В этот момент в сознании убийцы всплыл образ супруги Смирнова. Этой очаровательной, но такой несчастной женщины, которая сама себе предрекла трагичный конец, причем дважды.
Отодвинув капроновую шторку в сторону, она воодушевленно смотрела в окошко, любуюсь местными красотами. Когда мимо калитки, посматривая в сторону дома, ковылял Осип. Это был первый сигнал опасности. Их взгляды пересеклись и женщина испуганно отскочила от окна.
А потом, во время прогулки с дочерью, она буквально наткнулась на хромоногого калеку, когда они с девочкой обходили притормозившую на мостовой повозку. Ее лицо вспыхнуло румянцем, а глаза заблестели от страха. Именно тогда и была предрешена ее судьба. Такой прожженный мерзавец как Осип Сидоров шансов не дает.
Смирнову он этого, конечно же, не сказал, опасаясь раньше времени вызвать гнев убитого горем вдовца.
— Да! Все очень просто! — согласился Иван Петрович. — Знаешь, я хотел тебя сжечь в этом доме живьем, как ты моих девочек. Но сейчас понял, если я это сделаю, в меня войдет часть той тьмы, которая наполняет тебя. Я этого не хочу.
— Так вы меня в полицию сдадите? — с надеждой спросил убийца, одновременно метнув спрятанный в рукав нож в доктора. Но из-за неудобной позы промахнулся и нож воткнулся в стену рядом с головой Смирнова.

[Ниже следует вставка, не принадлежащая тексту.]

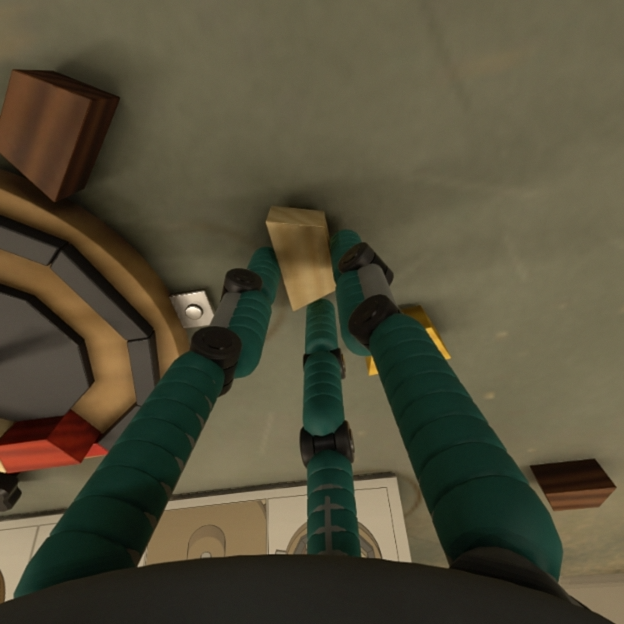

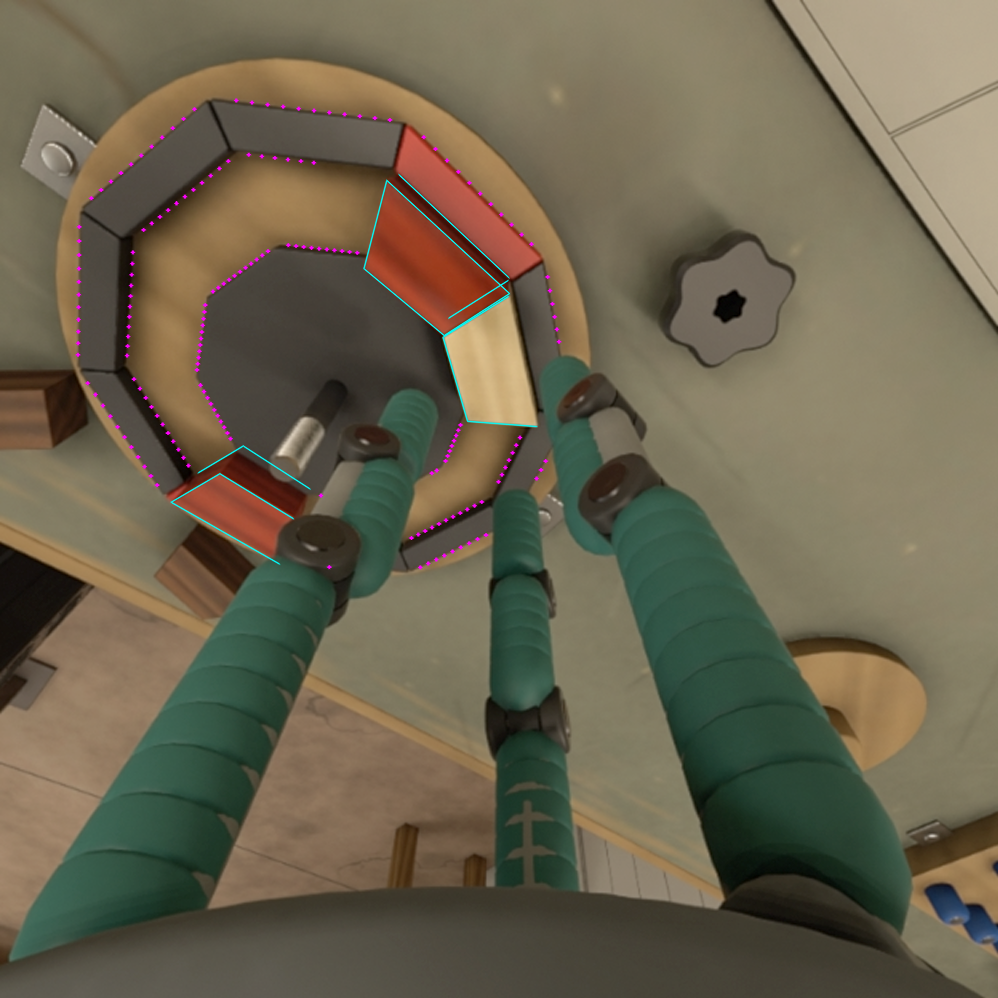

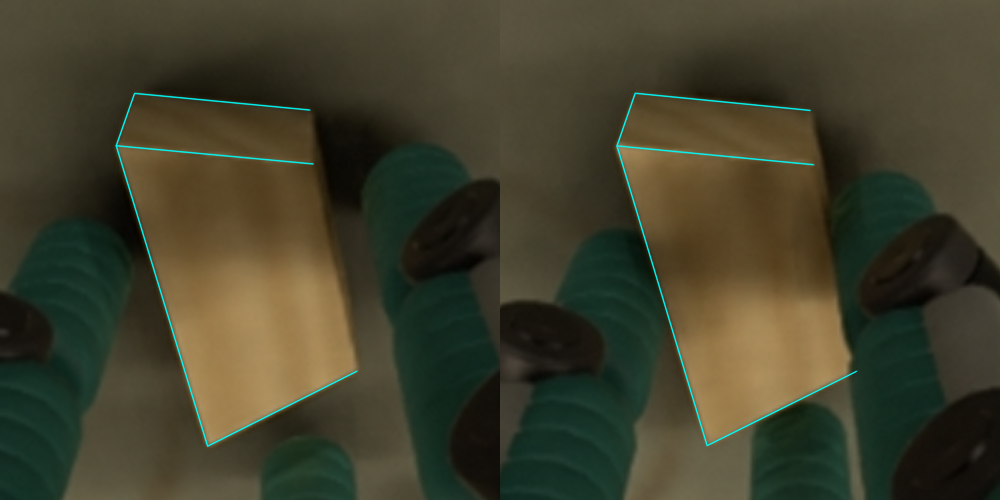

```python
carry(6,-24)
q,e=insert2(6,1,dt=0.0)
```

— Нет, — так же спокойно ответил доктор. — Осип Сидоров. Я — доктор медицины — Смирнов Иван Петрович, рассмотрел твое дело. Ты признан виновным во многих смертях. И приговорен к смертной казни через повешение за шею. Но так как возиться с тобой я не хочу, повешение заменено расстрелом!
— А как же адвокат? — рассмеялся ему в лицо закоренелый негодяй, четко осознав, что все кончено.
— Я не нашел в твоем деле никаких смягчающих обстоятельств, — ответил вдовец.
— Будьте вы прокляты! — Сидоров попытался вскочить с пола и броситься на друзей. Но не успел: и Смирнов, и Грановский выпустили каждый по шесть пуль в тело убийцы. К их удивлению, только последние оборвали жизненный путь душегуба. Он упал на пол, и, хрипя, затих навсегда.
— Здоров как кабан, — вытер пот со лба Грановский, — я уж думал придется сойтись с ним в рукопашную. Давай посмотрим, что у него там в тайнике.
Они оттащили труп от дыры в полу, и, заглянув туда, увидели дешевый фанерный чемодан. Вытащив и открыв его, друзья опешили. Там лежали пачки бумажных ассигнаций и холщовые мешочки, в которых лежали золотые империалы.
Николаевский империал — это название, которое часто использовали для обозначения золотых монет номиналом десять рублей, выпущенных в период правления Николая II. Эти монеты также известны как червонцы, и они чеканились в рамках денежной реформы. Империал, в данном контексте, был эквивалентен десяти рублям и чеканился из золота девятисотой пробы. Полуимпериалом называли золотую монету в пять рублей.
— М-да, — медленно сказал старый следователь, — видать много на них крови. Что будем делать? — обратился он к доктору.
— Заберем с собой. Пустим на благие дела, чтобы хоть какая-то польза была от этого упыря. А что с телом будем делать? Оставим тут?
— Ни в коем случае, — возразил старый следователь, — об этой халупе знает Бес. Он может сюда явиться, и потом мало ли что! Его нужно зарыть в лесу.
— Тут повсюду его кровь и следы пуль, — заметил доктор, — их не удастся полностью удалить.
— Строжку сожжем! Пусть Бес думает, что Осип сбежал за границу, и тщательно заметал свои следы, — уверенно произнес Грановский.